Britain formally left the European Union at the end of January, just before the pandemic struck. If you think you might have missed the consequences of that historic exit because of coronavirus, you'd be wrong.
Our neighbour remains a de facto member of the EU's trading arrangements until the end of this year. That 'transition period' has allowed Irish businesses to buy stuff from British businesses exactly as they have done for decades, and vice versa.
But Brexit in name only will not last much longer. 'Frictionless' trade across the Irish Sea will end on the first day of 2021. That much has been clear since Boris Johnson's government ruled out extending the agreed 11-month transition period.
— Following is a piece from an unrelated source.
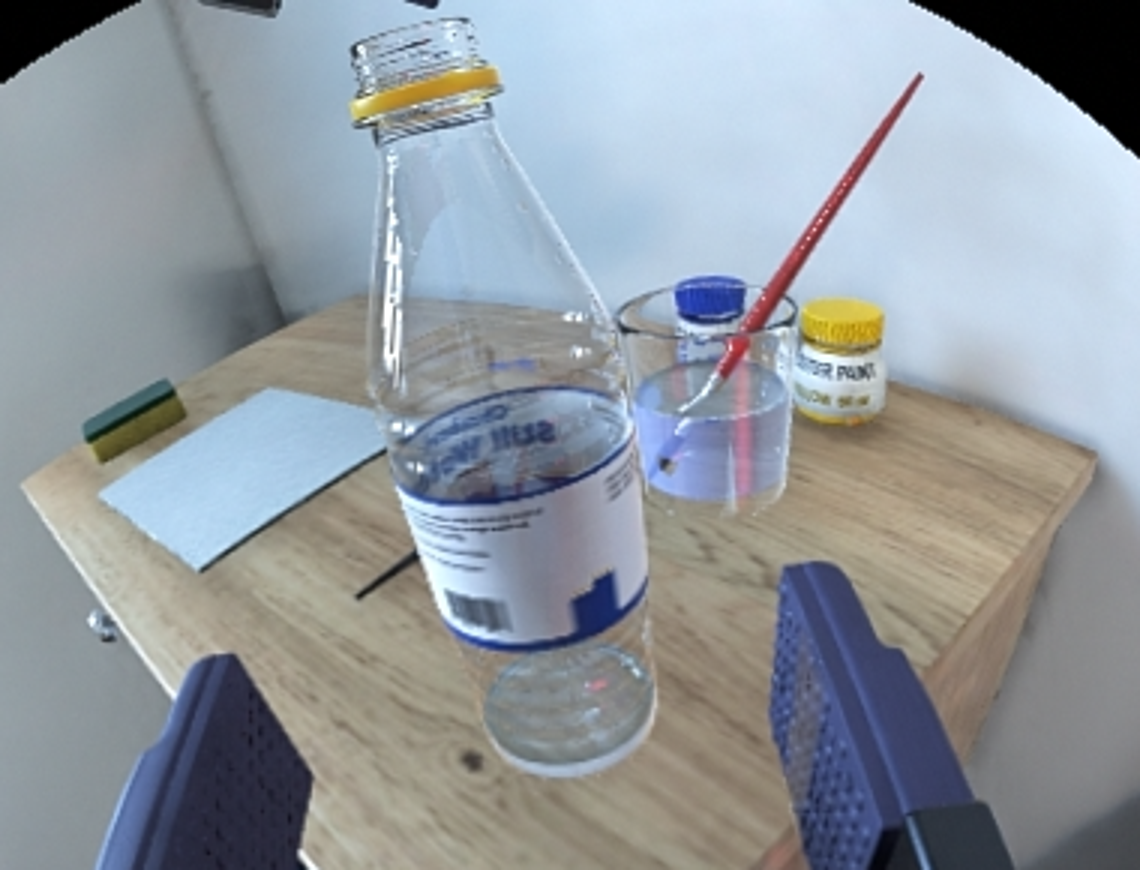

More time would have allowed each side's negotiators more scope to cut a detailed and comprehensive long-term deal (trade deals between modern economies are inevitably complex).
Less clear is how much friction there will be for businesses trading across the Irish Sea from the beginning of next year. That is because the EU and the UK are still slugging it out on the terms of their future relationship.
What's at stake and what's the problem?
First, some perspective. The economic calamity caused by the pandemic is far worse than the worst 'no deal' Brexit. But that says more about the gargantuan shock the world is currently experiencing as a result of coronavirus than it does about how bad Brexit could be.
Many, if not most, businesses have been negatively affected by the pandemic in one way or another. The negative impact of Brexit for businesses selling into the British market has been much discussed in recent years.
Suffice to say that to erect new barriers to trade across the Irish Sea in the middle of the Covid crash would be a disaster for many companies, and could push many of them over the edge.
If the plight of exporters is well known and much discussed, the risks of possible shortages of essential supplies in January need more attention.
Ireland remains highly dependent on Britain as a source of imports - from the flour that goes into bread to the petrol that goes into our vehicles. In the first half of this year, one in four euro spent by Ireland Inc on foreign goods went to UK businesses, making Britain our single most important source of goods.
But even this does not illustrate how significant any disruption to Irish Sea supply lines could be for Ireland. Two other factors are relevant.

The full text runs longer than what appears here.